ミトコンドリア脳症:血液サンプルから分子遺伝診断を行う
S R Hammans1, M G Sweeney, M Brockington
1University Department of Clinical Neurology, Institute of Neurology, Queen Square, London, UK.
Lancet (London, England)
|June 1, 1991
まとめ
ミトコンドリアDNAの点変異は,MERRFおよびMELAS症候群と関連しています. 血液中のこれらの突然変異を検出することは,ミトコンドリア脳神経病変の費用対効果の高いスクリーニング方法を提供し,診断と遺伝カウンセリングを支援します.
科学分野:
- 遺伝学 遺伝学とは
- 神経学 神経学とは
- 分子生物学は分子生物学である.
背景:
- ミトコンドリアDNA (mtDNA) の点変異は,MERRFおよびMELAS症候群と関連しています.

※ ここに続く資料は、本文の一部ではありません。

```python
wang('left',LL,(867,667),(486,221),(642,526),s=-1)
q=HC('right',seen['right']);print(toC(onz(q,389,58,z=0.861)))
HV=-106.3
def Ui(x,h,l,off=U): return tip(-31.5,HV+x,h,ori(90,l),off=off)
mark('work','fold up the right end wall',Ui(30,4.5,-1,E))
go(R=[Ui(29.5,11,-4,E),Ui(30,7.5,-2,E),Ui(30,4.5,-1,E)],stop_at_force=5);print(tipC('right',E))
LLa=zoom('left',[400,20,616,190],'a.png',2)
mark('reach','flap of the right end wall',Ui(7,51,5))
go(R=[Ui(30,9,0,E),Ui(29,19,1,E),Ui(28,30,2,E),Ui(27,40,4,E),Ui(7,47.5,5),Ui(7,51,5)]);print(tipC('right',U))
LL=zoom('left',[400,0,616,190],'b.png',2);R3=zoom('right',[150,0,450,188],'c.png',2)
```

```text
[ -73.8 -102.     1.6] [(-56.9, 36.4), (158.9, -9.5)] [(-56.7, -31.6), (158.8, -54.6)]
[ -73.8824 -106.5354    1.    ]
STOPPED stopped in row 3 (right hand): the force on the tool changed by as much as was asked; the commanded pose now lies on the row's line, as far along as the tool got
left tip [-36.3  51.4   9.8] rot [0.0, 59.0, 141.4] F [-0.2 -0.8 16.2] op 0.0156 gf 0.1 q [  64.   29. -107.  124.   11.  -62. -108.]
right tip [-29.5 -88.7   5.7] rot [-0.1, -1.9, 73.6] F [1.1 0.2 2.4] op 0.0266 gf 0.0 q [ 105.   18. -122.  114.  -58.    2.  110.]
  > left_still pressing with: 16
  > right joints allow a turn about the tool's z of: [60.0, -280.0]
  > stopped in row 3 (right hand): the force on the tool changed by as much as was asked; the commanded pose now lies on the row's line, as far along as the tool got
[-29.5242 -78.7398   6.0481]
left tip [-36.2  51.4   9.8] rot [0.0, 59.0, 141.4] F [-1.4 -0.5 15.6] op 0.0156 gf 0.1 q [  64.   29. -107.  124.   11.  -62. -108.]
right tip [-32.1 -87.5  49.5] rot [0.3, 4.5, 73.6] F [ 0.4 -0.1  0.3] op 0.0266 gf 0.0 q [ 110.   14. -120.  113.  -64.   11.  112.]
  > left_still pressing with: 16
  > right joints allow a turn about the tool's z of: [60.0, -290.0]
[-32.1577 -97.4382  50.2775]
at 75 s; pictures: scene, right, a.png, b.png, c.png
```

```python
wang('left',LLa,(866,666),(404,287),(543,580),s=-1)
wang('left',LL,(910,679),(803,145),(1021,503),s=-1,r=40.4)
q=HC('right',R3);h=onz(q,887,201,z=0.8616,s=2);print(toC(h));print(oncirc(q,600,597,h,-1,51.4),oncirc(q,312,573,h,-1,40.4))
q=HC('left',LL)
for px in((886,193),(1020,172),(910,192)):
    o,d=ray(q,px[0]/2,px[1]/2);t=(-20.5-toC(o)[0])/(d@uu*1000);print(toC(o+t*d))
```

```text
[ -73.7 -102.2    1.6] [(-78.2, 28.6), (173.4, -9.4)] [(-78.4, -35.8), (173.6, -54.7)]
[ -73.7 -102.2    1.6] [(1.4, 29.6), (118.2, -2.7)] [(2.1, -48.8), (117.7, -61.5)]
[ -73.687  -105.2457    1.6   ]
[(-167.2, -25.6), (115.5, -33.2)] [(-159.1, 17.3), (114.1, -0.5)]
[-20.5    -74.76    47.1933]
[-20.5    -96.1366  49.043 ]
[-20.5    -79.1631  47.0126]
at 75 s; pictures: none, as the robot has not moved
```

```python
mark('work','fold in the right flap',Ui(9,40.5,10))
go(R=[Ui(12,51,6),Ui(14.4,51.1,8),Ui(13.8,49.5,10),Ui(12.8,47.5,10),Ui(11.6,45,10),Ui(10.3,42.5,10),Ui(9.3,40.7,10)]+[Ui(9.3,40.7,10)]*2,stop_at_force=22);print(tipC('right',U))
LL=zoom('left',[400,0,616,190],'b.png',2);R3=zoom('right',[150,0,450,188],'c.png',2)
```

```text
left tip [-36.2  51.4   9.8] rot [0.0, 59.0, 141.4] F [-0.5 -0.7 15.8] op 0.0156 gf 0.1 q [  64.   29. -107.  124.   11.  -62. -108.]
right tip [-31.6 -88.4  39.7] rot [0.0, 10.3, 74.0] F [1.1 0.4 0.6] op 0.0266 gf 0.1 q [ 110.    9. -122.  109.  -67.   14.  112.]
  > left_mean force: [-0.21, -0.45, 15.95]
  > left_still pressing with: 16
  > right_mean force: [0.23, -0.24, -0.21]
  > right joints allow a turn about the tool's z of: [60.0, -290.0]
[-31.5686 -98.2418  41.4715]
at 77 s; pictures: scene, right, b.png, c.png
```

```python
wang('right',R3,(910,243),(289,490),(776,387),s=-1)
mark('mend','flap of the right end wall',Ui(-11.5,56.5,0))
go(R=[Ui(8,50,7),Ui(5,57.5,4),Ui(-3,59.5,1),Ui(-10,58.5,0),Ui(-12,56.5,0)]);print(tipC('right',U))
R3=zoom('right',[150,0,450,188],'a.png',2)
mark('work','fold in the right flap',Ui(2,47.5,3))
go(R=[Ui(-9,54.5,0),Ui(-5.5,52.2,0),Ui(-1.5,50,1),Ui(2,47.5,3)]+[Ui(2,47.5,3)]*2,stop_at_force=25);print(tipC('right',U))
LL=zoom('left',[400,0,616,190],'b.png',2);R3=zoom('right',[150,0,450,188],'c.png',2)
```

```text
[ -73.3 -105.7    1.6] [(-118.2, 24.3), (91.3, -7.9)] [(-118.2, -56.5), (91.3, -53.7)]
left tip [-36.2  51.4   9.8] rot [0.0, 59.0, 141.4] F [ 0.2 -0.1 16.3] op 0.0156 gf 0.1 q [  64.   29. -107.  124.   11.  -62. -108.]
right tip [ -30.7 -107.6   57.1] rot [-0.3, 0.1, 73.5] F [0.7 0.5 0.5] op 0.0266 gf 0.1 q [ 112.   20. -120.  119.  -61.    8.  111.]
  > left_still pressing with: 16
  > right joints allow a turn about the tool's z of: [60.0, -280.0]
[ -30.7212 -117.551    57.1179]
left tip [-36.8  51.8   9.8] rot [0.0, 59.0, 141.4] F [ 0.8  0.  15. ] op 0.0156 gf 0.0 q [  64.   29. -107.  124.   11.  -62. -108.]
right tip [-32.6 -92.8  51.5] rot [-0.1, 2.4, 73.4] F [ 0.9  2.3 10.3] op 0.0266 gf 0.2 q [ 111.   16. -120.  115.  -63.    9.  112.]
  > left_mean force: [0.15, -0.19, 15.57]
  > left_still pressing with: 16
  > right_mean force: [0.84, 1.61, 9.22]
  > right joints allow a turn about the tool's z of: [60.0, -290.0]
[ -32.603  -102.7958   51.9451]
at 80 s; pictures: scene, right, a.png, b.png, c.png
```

- 筋肉生検の破片状の赤い繊維は,ミトコンドリア疾患の特徴ですが,常に存在することはありません.
- MELASとMERRFの臨床表現は多様で,中枢神経系に影響を及ぼします.
研究 の 目的:
- イギリスの親類におけるMERRFとMELAS変異の流行と臨床的特徴を調査する.
- 診断のための血液中のmtDNA変異の検出の有用性を評価する.
- 発作障害や脳卒中の患者の管理における分子遺伝分析の役割を評価する.
主な方法:
- 患者の筋肉組織でMERRFとMELASの変異を特定しました.
- 分析された臨床フェノタイプ,ミオクロノスおよび脳卒中のようなエピソードを含む.
- mtDNA変異を検出するために,血液と筋肉のサンプルで分子遺伝分析を行った.
主要な成果:
- MERRF変異は6人のイギリス人の親族に見つかり,すべてのインデックス患者はミオクロノスを有していた.
- MELAS変異は16の家族の17人の患者で検出され,神経学的特徴が多様で,一部では脳卒中のようなエピソードがありました.
- mtDNA変異は,筋肉組織だけでなく,ほとんどの患者の血液細胞で検出できました.
- 断ち切られた赤い繊維は,mtDNA変異が確認された一部の患者に欠けていた.
結論:
- 血液の分子遺伝分析は,ミトコンドリア脳髄膜病変の信頼性と安価なスクリーニングテストです.
- 血液中のmtDNA変異の検出は,MERRFとMELASの患者の診断と遺伝カウンセリングに役立ちます.
- これらの発見は,発作障害と若発性脳卒中の患者の診断アプローチに影響を与える可能性があります.